To say 2020 was a trying year for many churches would be a massive understatement.
In late summer, two hurricanes devastated the city of 77,000 people. Over $235 million in damage to houses alone tells just a portion of the story. Hurricane Laura, a category 4 storm that punished the region in late August, was shortly followed by another storm, Hurricane Delta.
These storms, mixed with a pandemic, forced Mary Jordan and Darin Worthington to do something they had only done once since 1997: cancel an Upward league. Darin has served as the Minister of Activities at Trinity Baptist Church in Lake Charles for 15 years. Mary Jordan, whose official title is Activities Ministry Assistant, might as well be called the “Upward Lady.” She’s been involved with the sports ministry at Trinity since 1997.
Darin recalls those difficult moments when Hurricane Laura swept through the area: "We have a nice little shed that we had all the Upward stuff in. Well, it got lifted straight up and straight down, collapsed, just ruined everything in there. And so it was in the midst of everything we knew we weren't doing anything."
Because of damage to the gym’s roof, Trinity also had to cancel its winter basketball league. “We had tried everything we could think of to get access to our gym, but there was damage to the floor. The pandemic was still where we didn’t know that, with the numbers if we wanted that many people in the gym.”
A Change of Plans
The discouragement of canceling back-to-back leagues and the impact that would have on the community could have crippled Mary and Darin. Less determined people might have thrown in the towel, shrugged their shoulders, and hoped to do a league next year.
But Mary had an idea. Darin recalls a conversation with Mary after they decided not to do their winter basketball league. “I guess it was maybe October or November and we didn’t do football and, you know, we really couldn’t do basketball inside because of COVID. She said. ‘I have an idea.’ And I said ‘I bet I know what it is.’ And so we wanted to do football and soccer outside in January, in the winter, and just an out-of-the-box idea. And I was like, there’s just no way we cannot do it.”
For some places, running a youth sports league outside in the dead of winter is unthinkable. But not in Southwest Louisiana. Not when families are hungry for some sense of normalcy after being slammed with two hurricanes on top of a pandemic. “You know, you’ve got people living out of town that they can’t come back to their home yet, you’ve got people living in trailers, you’ve got lots of the schools were still damaged where kids couldn’t even get back in school at that point.
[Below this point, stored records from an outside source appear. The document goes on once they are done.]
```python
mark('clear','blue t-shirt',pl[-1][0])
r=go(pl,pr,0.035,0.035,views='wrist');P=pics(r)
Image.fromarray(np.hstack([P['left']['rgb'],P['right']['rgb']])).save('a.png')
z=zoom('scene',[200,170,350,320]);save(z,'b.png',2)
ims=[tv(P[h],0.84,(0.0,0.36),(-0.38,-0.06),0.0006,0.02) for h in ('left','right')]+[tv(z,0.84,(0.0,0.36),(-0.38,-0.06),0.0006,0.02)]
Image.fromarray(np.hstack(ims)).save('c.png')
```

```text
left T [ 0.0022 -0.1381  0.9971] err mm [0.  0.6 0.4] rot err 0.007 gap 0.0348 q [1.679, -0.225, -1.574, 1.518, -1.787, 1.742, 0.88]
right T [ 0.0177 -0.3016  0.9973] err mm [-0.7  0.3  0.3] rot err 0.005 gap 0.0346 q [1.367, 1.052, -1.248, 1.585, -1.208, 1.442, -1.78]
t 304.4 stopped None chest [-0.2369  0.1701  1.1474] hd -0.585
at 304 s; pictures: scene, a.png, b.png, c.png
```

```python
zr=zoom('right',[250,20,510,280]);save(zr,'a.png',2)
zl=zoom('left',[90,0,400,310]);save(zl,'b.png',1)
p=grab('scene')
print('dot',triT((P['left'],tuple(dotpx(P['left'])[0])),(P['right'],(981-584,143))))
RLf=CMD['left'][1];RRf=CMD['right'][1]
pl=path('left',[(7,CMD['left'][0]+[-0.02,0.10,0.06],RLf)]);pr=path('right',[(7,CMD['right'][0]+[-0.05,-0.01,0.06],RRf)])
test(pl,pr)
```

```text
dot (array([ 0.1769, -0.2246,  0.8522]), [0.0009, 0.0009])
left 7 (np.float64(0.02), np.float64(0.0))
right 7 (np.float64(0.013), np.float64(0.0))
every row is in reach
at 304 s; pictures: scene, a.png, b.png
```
And so, we could feel the need for families to have just one something that felt normal.”
The Hurricane Season
Before this past winter, the largest number of participants Trinity Baptist Church had for a flag football league was around 140. But in January, 300 kids signed up to play. “I cannot even help you understand the amount of people who came to us, and expressed such gratitude for stepping out of our norm to offer that for all these kids.”
The soccer league jumped in numbers as well, from roughly 150 to 225 participants. Because Mary and Darin knew the need in the community, they altered their plans to meet the need. “It was so needed, especially for the kids. You know, they play, and they go about their normal stuff. But they feel the stress too. You know, the stress of mom and dad. They don’t let you know how hard it is. And so parents were just so incredibly thankful.”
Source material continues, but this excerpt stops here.